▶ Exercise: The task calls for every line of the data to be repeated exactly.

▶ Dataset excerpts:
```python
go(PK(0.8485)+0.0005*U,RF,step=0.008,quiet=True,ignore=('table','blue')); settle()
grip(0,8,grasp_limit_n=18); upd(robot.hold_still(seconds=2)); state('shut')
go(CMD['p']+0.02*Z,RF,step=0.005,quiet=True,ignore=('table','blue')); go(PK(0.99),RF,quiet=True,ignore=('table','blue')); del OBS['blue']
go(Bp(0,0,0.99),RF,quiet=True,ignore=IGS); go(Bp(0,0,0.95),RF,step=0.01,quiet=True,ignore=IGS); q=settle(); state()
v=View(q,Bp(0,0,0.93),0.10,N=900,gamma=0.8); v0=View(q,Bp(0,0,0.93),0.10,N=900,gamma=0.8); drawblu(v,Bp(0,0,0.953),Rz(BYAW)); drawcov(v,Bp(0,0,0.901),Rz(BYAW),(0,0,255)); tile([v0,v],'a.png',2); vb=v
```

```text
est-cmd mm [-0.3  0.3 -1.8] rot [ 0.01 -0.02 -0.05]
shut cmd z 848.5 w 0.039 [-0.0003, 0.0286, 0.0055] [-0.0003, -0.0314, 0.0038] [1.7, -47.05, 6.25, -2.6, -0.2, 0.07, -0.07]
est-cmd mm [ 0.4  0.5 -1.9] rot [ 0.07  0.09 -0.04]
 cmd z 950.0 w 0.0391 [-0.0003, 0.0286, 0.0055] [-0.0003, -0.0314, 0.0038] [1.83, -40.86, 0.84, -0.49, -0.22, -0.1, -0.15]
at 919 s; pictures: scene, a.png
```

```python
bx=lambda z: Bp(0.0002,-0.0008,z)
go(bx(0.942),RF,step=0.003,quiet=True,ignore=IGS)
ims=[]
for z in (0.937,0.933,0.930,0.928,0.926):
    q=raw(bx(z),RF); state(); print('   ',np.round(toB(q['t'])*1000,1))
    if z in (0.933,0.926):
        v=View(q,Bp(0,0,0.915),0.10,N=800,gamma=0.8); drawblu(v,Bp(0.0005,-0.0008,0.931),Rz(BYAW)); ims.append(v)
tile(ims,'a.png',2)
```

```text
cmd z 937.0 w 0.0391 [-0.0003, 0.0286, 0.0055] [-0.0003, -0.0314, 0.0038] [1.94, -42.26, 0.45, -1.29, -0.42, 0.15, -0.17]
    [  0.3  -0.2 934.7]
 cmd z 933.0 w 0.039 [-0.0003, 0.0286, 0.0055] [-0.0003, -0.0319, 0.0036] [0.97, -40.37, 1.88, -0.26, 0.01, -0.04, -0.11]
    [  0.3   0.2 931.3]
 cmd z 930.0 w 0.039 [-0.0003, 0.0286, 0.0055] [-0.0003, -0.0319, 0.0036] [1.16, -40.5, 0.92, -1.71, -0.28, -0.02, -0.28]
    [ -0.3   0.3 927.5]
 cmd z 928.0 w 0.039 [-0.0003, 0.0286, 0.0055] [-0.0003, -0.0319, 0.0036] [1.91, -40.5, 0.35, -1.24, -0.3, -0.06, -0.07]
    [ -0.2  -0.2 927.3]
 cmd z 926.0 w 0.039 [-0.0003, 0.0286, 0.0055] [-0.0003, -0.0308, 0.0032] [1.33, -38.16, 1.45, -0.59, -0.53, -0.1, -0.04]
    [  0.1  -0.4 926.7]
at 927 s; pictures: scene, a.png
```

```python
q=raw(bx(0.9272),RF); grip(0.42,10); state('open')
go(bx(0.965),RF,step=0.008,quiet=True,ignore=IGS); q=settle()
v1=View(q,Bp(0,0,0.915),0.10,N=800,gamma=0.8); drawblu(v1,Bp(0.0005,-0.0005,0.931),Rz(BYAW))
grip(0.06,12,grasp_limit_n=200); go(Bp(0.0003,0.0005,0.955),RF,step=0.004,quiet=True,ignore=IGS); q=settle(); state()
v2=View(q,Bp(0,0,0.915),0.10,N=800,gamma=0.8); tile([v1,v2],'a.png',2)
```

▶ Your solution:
```python
go(PK(0.8485)+0.0005*U,RF,step=0.008,quiet=True,ignore=('table','blue')); settle()
grip(0,8,grasp_limit_n=18); upd(robot.hold_still(seconds=2)); state('shut')
go(CMD['p']+0.02*Z,RF,step=0.005,quiet=True,ignore=('table','blue')); go(PK(0.99),RF,quiet=True,ignore=('table','blue')); del OBS['blue']
go(Bp(0,0,0.99),RF,quiet=True,ignore=IGS); go(Bp(0,0,0.95),RF,step=0.01,quiet=True,ignore=IGS); q=settle(); state()
v=View(q,Bp(0,0,0.93),0.10,N=900,gamma=0.8); v0=View(q,Bp(0,0,0.93),0.10,N=900,gamma=0.8); drawblu(v,Bp(0,0,0.953),Rz(BYAW)); drawcov(v,Bp(0,0,0.901),Rz(BYAW),(0,0,255)); tile([v0,v],'a.png',2); vb=v
```

```text
est-cmd mm [-0.3  0.3 -1.8] rot [ 0.01 -0.02 -0.05]
shut cmd z 848.5 w 0.039 [-0.0003, 0.0286, 0.0055] [-0.0003, -0.0314, 0.0038] [1.7, -47.05, 6.25, -2.6, -0.2, 0.07, -0.07]
est-cmd mm [ 0.4  0.5 -1.9] rot [ 0.07  0.09 -0.04]
 cmd z 950.0 w 0.0391 [-0.0003, 0.0286, 0.0055] [-0.0003, -0.0314, 0.0038] [1.83, -40.86, 0.84, -0.49, -0.22, -0.1, -0.15]
at 919 s; pictures: scene, a.png
```

```python
bx=lambda z: Bp(0.0002,-0.0008,z)
go(bx(0.942),RF,step=0.003,quiet=True,ignore=IGS)
ims=[]
for z in (0.937,0.933,0.930,0.928,0.926):
    q=raw(bx(z),RF); state(); print('   ',np.round(toB(q['t'])*1000,1))
    if z in (0.933,0.926):
        v=View(q,Bp(0,0,0.915),0.10,N=800,gamma=0.8); drawblu(v,Bp(0.0005,-0.0008,0.931),Rz(BYAW)); ims.append(v)
tile(ims,'a.png',2)
```

```text
cmd z 937.0 w 0.0391 [-0.0003, 0.0286, 0.0055] [-0.0003, -0.0314, 0.0038] [1.94, -42.26, 0.45, -1.29, -0.42, 0.15, -0.17]
    [  0.3  -0.2 934.7]
 cmd z 933.0 w 0.039 [-0.0003, 0.0286, 0.0055] [-0.0003, -0.0319, 0.0036] [0.97, -40.37, 1.88, -0.26, 0.01, -0.04, -0.11]
    [  0.3   0.2 931.3]
 cmd z 930.0 w 0.039 [-0.0003, 0.0286, 0.0055] [-0.0003, -0.0319, 0.0036] [1.16, -40.5, 0.92, -1.71, -0.28, -0.02, -0.28]
    [ -0.3   0.3 927.5]
 cmd z 928.0 w 0.039 [-0.0003, 0.0286, 0.0055] [-0.0003, -0.0319, 0.0036] [1.91, -40.5, 0.35, -1.24, -0.3, -0.06, -0.07]
    [ -0.2  -0.2 927.3]
 cmd z 926.0 w 0.039 [-0.0003, 0.0286, 0.0055] [-0.0003, -0.0308, 0.0032] [1.33, -38.16, 1.45, -0.59, -0.53, -0.1, -0.04]
    [  0.1  -0.4 926.7]
at 927 s; pictures: scene, a.png
```

```python
q=raw(bx(0.9272),RF); grip(0.42,10); state('open')
go(bx(0.965),RF,step=0.008,quiet=True,ignore=IGS); q=settle()
v1=View(q,Bp(0,0,0.915),0.10,N=800,gamma=0.8); drawblu(v1,Bp(0.0005,-0.0005,0.931),Rz(BYAW))
grip(0.06,12,grasp_limit_n=200); go(Bp(0.0003,0.0005,0.955),RF,step=0.004,quiet=True,ignore=IGS); q=settle(); state()
v2=View(q,Bp(0,0,0.915),0.10,N=800,gamma=0.8); tile([v1,v2],'a.png',2)
```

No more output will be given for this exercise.